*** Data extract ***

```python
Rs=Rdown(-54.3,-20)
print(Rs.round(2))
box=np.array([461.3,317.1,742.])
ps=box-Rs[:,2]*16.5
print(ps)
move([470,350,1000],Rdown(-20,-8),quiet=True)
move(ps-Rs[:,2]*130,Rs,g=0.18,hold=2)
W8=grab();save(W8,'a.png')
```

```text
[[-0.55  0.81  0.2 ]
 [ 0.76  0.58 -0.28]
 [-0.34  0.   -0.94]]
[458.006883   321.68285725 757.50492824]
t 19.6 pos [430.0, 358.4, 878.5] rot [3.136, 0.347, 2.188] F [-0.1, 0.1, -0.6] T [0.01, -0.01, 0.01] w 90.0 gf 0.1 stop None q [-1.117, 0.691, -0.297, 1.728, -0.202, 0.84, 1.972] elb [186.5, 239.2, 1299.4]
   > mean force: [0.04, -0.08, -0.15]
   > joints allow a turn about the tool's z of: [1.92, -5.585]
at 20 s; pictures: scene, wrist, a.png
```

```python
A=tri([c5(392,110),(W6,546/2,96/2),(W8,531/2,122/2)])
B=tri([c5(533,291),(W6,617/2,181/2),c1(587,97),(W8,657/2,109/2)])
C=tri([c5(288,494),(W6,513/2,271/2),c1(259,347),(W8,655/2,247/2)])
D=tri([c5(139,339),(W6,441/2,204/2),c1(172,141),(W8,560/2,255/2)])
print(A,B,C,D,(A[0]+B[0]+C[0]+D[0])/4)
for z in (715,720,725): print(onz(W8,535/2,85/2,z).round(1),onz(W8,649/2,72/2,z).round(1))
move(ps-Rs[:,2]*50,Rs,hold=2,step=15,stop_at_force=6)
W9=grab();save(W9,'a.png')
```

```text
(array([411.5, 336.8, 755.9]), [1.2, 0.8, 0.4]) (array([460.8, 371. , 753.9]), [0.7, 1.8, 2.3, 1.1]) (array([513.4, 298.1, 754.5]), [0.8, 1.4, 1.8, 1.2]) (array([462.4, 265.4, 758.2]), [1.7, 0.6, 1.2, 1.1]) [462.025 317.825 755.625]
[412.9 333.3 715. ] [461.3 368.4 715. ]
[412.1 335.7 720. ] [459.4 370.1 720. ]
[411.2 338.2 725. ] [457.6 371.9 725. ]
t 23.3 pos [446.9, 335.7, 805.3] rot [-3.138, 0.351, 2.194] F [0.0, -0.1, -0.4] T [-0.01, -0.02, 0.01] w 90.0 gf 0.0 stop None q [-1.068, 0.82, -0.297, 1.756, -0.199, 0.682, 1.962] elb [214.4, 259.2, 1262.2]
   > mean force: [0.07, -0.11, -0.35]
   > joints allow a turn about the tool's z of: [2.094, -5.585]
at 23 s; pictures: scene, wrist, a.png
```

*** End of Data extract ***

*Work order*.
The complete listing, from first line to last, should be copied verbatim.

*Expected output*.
```python
Rs=Rdown(-54.3,-20)
print(Rs.round(2))
box=np.array([461.3,317.1,742.])
ps=box-Rs[:,2]*16.5
print(ps)
move([470,350,1000],Rdown(-20,-8),quiet=True)
move(ps-Rs[:,2]*130,Rs,g=0.18,hold=2)
W8=grab();save(W8,'a.png')
```

```text
[[-0.55  0.81  0.2 ]
 [ 0.76  0.58 -0.28]
 [-0.34  0.   -0.94]]
[458.006883   321.68285725 757.50492824]
t 19.6 pos [430.0, 358.4, 878.5] rot [3.136, 0.347, 2.188] F [-0.1, 0.1, -0.6] T [0.01, -0.01, 0.01] w 90.0 gf 0.1 stop None q [-1.117, 0.691, -0.297, 1.728, -0.202, 0.84, 1.972] elb [186.5, 239.2, 1299.4]
   > mean force: [0.04, -0.08, -0.15]
   > joints allow a turn about the tool's z of: [1.92, -5.585]
at 20 s; pictures: scene, wrist, a.png
```

```python
A=tri([c5(392,110),(W6,546/2,96/2),(W8,531/2,122/2)])
B=tri([c5(533,291),(W6,617/2,181/2),c1(587,97),(W8,657/2,109/2)])
C=tri([c5(288,494),(W6,513/2,271/2),c1(259,347),(W8,655/2,247/2)])
D=tri([c5(139,339),(W6,441/2,204/2),c1(172,141),(W8,560/2,255/2)])
print(A,B,C,D,(A[0]+B[0]+C[0]+D[0])/4)
for z in (715,720,725): print(onz(W8,535/2,85/2,z).round(1),onz(W8,649/2,72/2,z).round(1))
move(ps-Rs[:,2]*50,Rs,hold=2,step=15,stop_at_force=6)
W9=grab();save(W9,'a.png')
```

```text
(array([411.5, 336.8, 755.9]), [1.2, 0.8, 0.4]) (array([460.8, 371. , 753.9]), [0.7, 1.8, 2.3, 1.1]) (array([513.4, 298.1, 754.5]), [0.8, 1.4, 1.8, 1.2]) (array([462.4, 265.4, 758.2]), [1.7, 0.6, 1.2, 1.1]) [462.025 317.825 755.625]
[412.9 333.3 715. ] [461.3 368.4 715. ]
[412.1 335.7 720. ] [459.4 370.1 720. ]
[411.2 338.2 725. ] [457.6 371.9 725. ]
t 23.3 pos [446.9, 335.7, 805.3] rot [-3.138, 0.351, 2.194] F [0.0, -0.1, -0.4] T [-0.01, -0.02, 0.01] w 90.0 gf 0.0 stop None q [-1.068, 0.82, -0.297, 1.756, -0.199, 0.682, 1.962] elb [214.4, 259.2, 1262.2]
   > mean force: [0.07, -0.11, -0.35]
   > joints allow a turn about the tool's z of: [2.094, -5.585]
at 23 s; pictures: scene, wrist, a.png
```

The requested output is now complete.